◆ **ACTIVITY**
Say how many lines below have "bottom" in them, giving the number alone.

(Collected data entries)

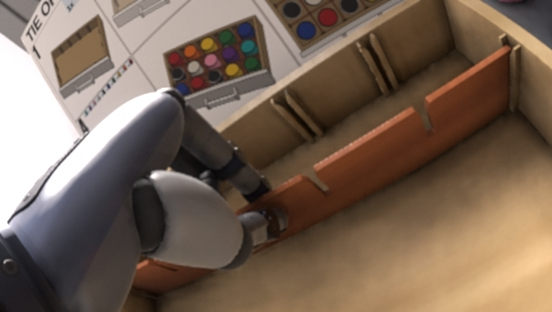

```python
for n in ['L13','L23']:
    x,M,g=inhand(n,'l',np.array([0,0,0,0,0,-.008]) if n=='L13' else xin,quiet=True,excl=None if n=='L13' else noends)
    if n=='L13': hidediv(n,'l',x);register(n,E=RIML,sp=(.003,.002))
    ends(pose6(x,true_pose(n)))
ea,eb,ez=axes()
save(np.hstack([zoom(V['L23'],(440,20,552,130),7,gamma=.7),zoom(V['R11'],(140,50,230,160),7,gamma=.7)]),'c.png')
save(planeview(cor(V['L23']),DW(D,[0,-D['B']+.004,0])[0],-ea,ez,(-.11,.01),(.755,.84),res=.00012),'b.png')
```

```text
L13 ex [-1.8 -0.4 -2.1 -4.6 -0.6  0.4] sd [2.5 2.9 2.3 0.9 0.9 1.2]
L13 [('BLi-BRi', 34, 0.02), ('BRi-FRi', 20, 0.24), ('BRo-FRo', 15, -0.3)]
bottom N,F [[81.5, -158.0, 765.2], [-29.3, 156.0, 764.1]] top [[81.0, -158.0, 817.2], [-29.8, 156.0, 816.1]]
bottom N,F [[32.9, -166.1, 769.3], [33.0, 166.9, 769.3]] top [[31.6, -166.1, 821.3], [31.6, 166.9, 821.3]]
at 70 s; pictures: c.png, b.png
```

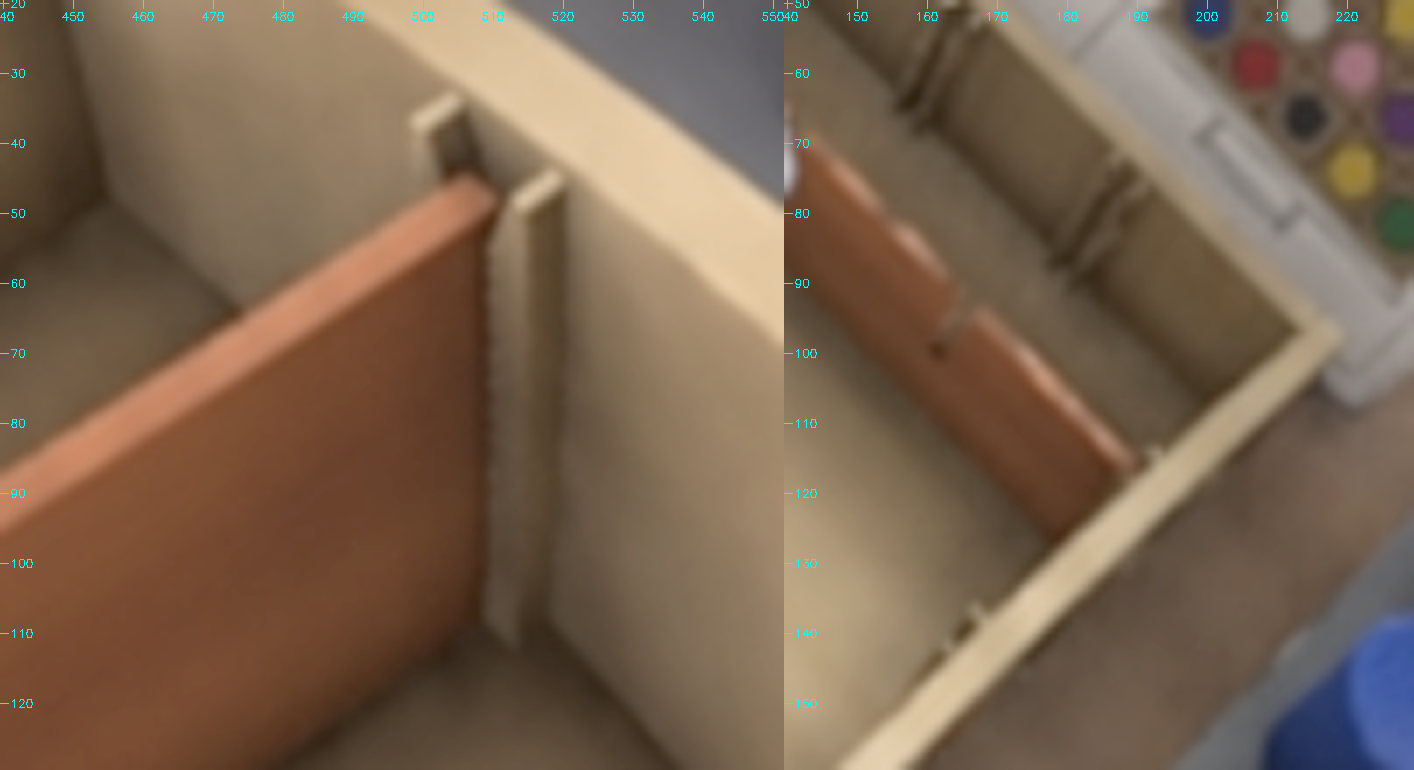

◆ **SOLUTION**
2